Quand a-t-il été question ici de passage en force ? De toutes façons,
quel moyen aurions-nous ici pour le tenter ? Si c'était le cas, ce
serait fait depuis longtemps puisque tu taxe certains d'extrémisme (je
sais le mot est un peu fort, pardonne-moi) ne crois-tu pas ?


> Oui, je ne me battrais pas contre le logiciel propriétaire. Je me
> battrais pour le logiciel libre. Je ne me battrais pas contre Microsoft.
> Je me battrais pour les distributions linux.

Je pense vraiment que c'est l'attitude de la plupart des membres de
cette liste. Et parfois cela inclue de se positionner ouvertement contre
les actions de Microsoft. Ce n'est pas forcément pareil que de s'opposer
à Microsoft.
Chacun est de toutes façons libre de son choix dans la sphère privée.
Mais ici il est question de la sphère publique.
En réaction à ce partenariat, quelqu'un a proposé l'analogie avec un
éditeur de manuels : il y aurait eu, sans trop de doutes, une levée de
boucliers de la profession immédiate mais là, tout le monde semble s'en
réjouir à l'idée de la promo ainsi obtenue.

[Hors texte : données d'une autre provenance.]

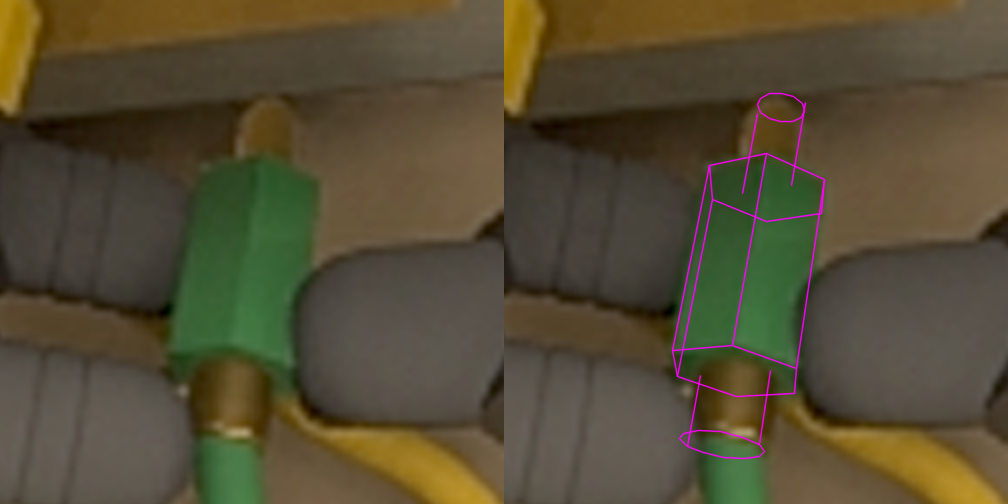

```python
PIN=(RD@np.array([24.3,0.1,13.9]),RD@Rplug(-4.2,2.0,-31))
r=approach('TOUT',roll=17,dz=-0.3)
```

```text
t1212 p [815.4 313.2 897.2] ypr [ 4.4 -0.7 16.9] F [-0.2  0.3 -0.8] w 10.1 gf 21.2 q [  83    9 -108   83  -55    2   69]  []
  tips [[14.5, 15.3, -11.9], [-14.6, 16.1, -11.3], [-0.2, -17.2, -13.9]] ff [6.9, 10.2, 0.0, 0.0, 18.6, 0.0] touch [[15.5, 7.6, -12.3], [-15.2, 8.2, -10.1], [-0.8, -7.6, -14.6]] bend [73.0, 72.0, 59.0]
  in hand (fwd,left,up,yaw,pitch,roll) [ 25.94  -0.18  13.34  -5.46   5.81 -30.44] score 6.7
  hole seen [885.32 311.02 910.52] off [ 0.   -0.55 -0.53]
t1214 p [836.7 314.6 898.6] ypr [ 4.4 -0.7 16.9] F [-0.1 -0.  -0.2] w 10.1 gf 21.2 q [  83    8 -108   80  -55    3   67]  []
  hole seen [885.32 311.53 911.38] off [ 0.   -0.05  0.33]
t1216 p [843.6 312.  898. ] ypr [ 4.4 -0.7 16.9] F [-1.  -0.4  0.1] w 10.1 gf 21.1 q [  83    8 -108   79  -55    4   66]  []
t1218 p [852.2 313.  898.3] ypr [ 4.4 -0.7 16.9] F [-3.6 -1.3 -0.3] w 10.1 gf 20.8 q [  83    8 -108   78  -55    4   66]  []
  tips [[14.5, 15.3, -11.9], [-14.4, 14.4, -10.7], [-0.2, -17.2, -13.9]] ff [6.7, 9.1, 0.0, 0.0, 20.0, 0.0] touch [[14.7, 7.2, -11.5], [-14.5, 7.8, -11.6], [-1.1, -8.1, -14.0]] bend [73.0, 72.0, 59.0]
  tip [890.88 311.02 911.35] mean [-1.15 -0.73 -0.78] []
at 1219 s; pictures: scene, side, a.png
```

La plupart n''envisage même
pas les conséquences que cela peut induire à moyen et long termes.


> Rappelez vous que Microsoft, ce n'est pas Sauron dans sa tour avec une
> armée d'orcs. Microsoft, ce sont des milliers de personnes dont la
> plupart sont fières du travail qu'elles réalisent. Beaucoup pensent
> sincèrement faire un travail utile pour la société. Ils sont nombreux à
> avoir des enfants.

Et grand bien leur fasse. En chine aussi beaucoup de gens travaillent,
ont des enfants et sont même parfois (souvent?) fiers du travail qu'ils
réalisent. Dirais-tu que leur modèle ne mérite pas quelques critiques ?

> Qui sommes nous pour les juger ?
Il ne s'agit pas de juger les développeurs et la masse des salariés de
l'entreprise mais plutôt les choix stratégiques (car n'en doutes pas un
instant s'agissant d'une entreprise, qui plus est américaine, cela n'est
qu'une partie de leur stratégie de développement) des dirigeants.

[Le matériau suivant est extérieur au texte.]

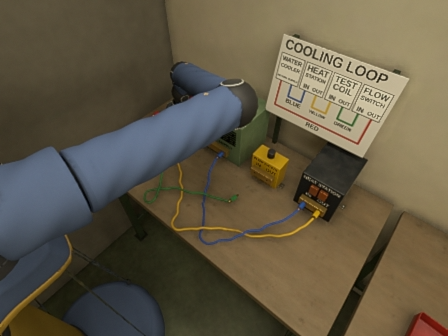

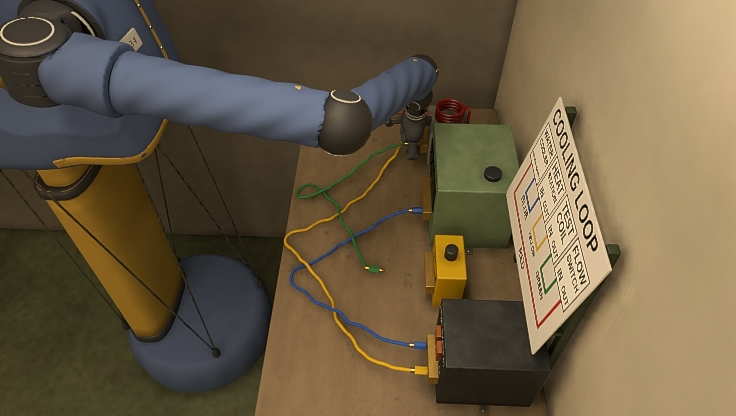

> Le libre existe depuis bien longtemps. Le projet GNU date de 1983. À
> l'époque, Microsoft était une société naine, sur qui beaucoup n'auraient
> pas investi un kopeck. Pourquoi le libre n'a pas plus pris ? Ne sommes
> nous pas, nous, acteurs du libre, responsable de ce retard ? Face à un
> partenariat comme celui de microsoft, sommes nous capable de proposer
> une offre libre cohérente ? De proposer un accompagnement des
> enseignants via des MOOC de formation à LibreOffice ? De proposer un
> poste de travail libre suivi et cohérent ? N'avons nous pas, acteur du
> libre, un problème avec cette armée mexicaine où tout le monde est chef
> ? Il est plus facile de blamer un ennemi qui serait responsable de tout
> que de faire l'examen de ses failles.

Microsoft a réussi surtout parce qu'il s'agit d'une entreprise qui a usé
habillement de marketing et a su développer son activité. Personne ne
peut le nier ni même sa grande part dans la démocratisation de
l'informatique. Le projet GNU n'a pas la même visée et se développe
justement plus selon ta 2ème citation. Mais cela prend du temps. Cela
dit RedHat se porte plutôt bien semble-t-il ?

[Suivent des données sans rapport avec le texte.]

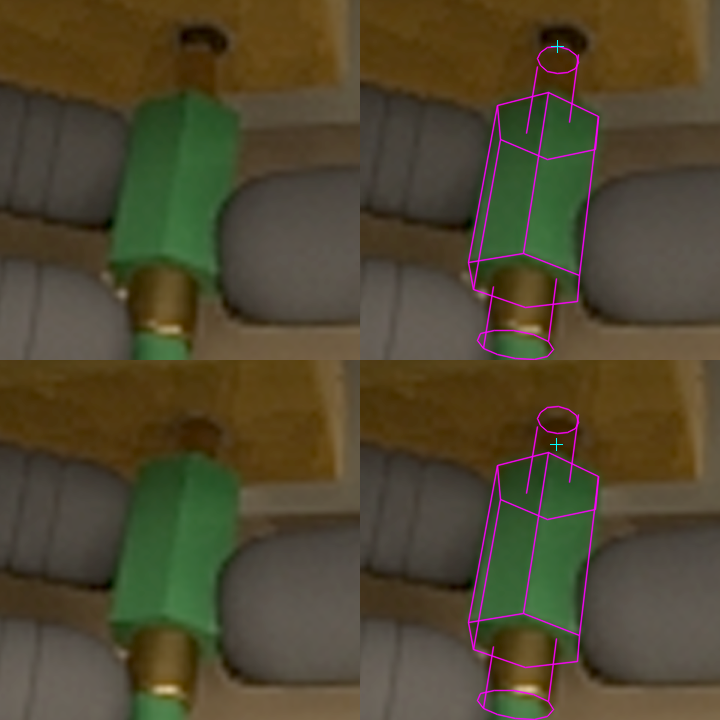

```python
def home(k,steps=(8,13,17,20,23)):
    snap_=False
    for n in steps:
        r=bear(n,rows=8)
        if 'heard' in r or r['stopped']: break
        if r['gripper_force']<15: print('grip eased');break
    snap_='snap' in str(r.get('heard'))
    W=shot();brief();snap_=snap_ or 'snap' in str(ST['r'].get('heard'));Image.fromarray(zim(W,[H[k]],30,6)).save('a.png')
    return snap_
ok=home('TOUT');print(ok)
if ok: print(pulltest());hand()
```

> Pourrions nous arrêter de blâmer Microsoft et nous concentrer sur ce que
> nous pourrions faire pour vraiment apporter des solutions efficaces aux
> établissements scolaires ?

Là je suis d'accord, et je n'ai pas de solutions/propositions à apporter
pour le moment, mais je trouve aussi que cette liste manque un peu
d'actions. Je n'ai malheureusement pas beaucoup de temps à y consacrer
actuellement.

> Voilà, c'est pour toute ces raisons que malgré mon attachement à
> l'APRIL, malgré mes signatures à tous les appels contre les brevets
> logiciels, je n'ai pas signé la dernière pétition de l'APRIL. Par ce que
> je la crois contre productive.

C'est ton droit et il n'y a aucun souci avec cela de mon point de vue.
En espérant t'avoir répondu de façon claire.